Despite the excitement, Shiraine and Barry initially kept their IVF story private. In the Black community especially, infertility and fertility treatments like IVF are still often considered taboo. When they shared the news of their pregnancy with their mothers, the reaction was one of joy—but also caution. Both mothers urged them not to share the fact that they had conceived through IVF publicly, especially not on social media. "They saw it as something that would be embarrassing," Shiraine explains.
But rather than shy away, Shiraine chose to speak out. She shared her experience online, using her Instagram platform (@purpleraine) to open up about what it was like to navigate infertility, IVF and pregnancy.
The response was overwhelming. Women, particularly Black women, reached out with words of gratitude. They thanked her for saying the thing so many are too afraid to say. They told her they felt seen.
Even her mother came around—later telling her how proud she was of her daughter’s bravery.
Shiraine’s courage didn’t just change her own narrative; it helped others reconsider theirs. "It means the world to me to know that my bravery has encouraged others to be brave as well."
When asked what she would say to other Black women or couples who are struggling but hesitant to seek help, her message is simple but powerful: "Take that leap and just try it. The last thing anyone wants is to wonder 'what if.' It’s better to have tried than not to have tried at all."
Her story also sheds light on why the gap in fertility care persists. Shiraine points to stigma, lack of education, limited access to clinics and financial barriers—particularly the lack of insurance coverage—as major reasons many Black women don’t pursue fertility treatment. "Some Black women are simply not familiar with IVF as an option for building a family," she says. Her hope is that by speaking out, that can change.
Dr. Murdock agrees. In our conversation, she emphasized how important it is to dispel myths about fertility care. One major misconception, she says, is that IVF is quick and easy. In reality, it often takes months and comes with a steep emotional and financial cost. But she also notes that in states like Connecticut and New York, insurance mandates are helping improve access.

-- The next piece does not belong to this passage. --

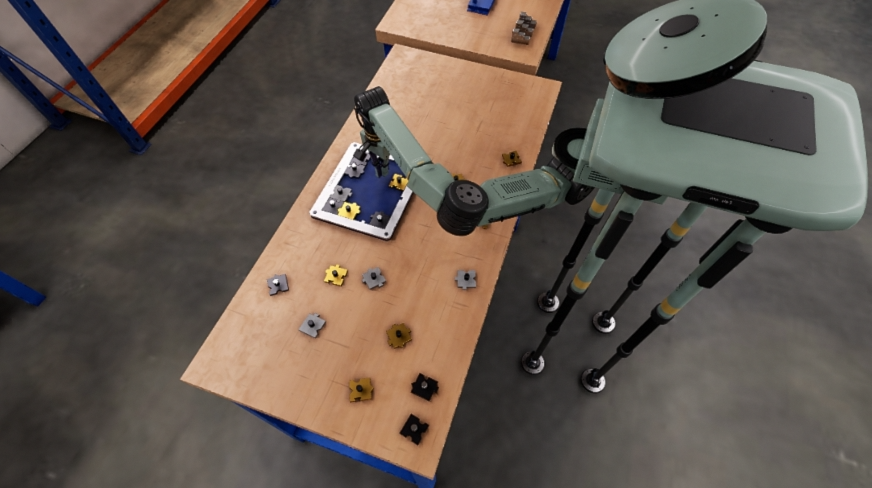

She breaks down the IVF process simply: "We stimulate the ovaries to produce multiple eggs with hormone injections, then retrieve those eggs through a short surgical procedure. The eggs are fertilized in a lab and grown into embryos. One is then transferred into the uterus, either fresh or frozen. The entire process—from injections to transfer—can take several weeks."

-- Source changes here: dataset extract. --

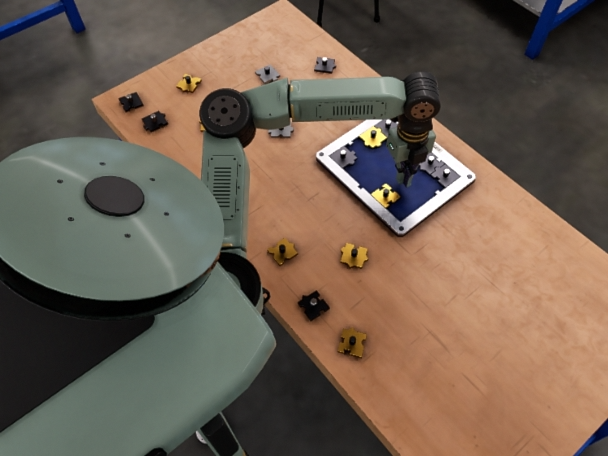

Dr. Murdock stresses that infertility isn’t just a “woman’s issue.” In heterosexual couples, 40 percent of infertility is male factor, 40 percent is female factor, and 20 percent is a combination of both. "If you’ve been trying for a year without success—or six months if you’re over 35—it’s time to see a specialist," she advises. "And if you’re in a same-sex relationship or planning to be a single parent, don’t wait to explore your options."

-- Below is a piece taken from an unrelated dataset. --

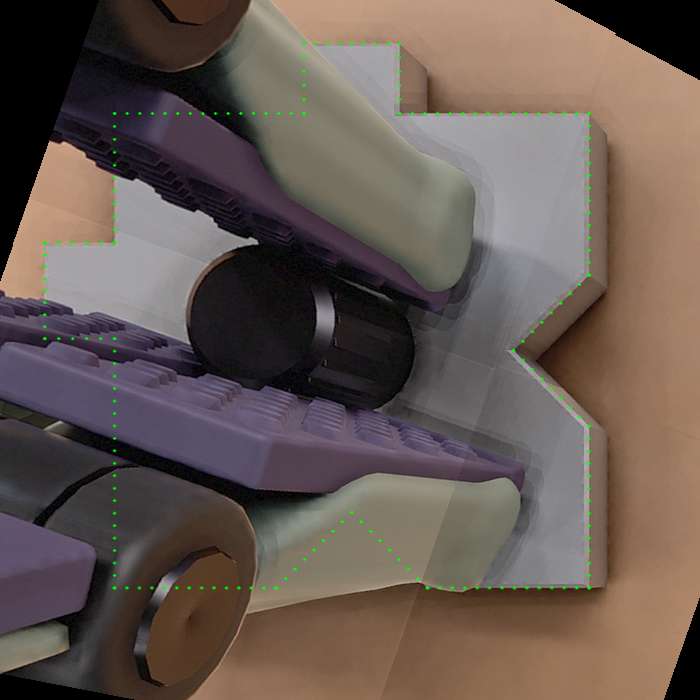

As for the emotional toll, Dr. Murdock is frank: "The stress of fertility treatment is on par with cancer treatment. It’s incredibly hard." She recommends therapy, support groups, yoga, acupuncture, good nutrition, and above all, community.
That’s what Miscarriage Dialogues is all about. Creating space for community, conversation and connection. So stories like Shiraine and Barry’s don’t live in the shadows. So more people can say, “Me too.”
Shiraine and Barry welcomed their son, Lejend, into the world on December 18, 2022. And every day since, they’ve shown him—and the world—what love and resilience look like.
Let us carry their story forward. Not just to honor their path, but to encourage others on theirs.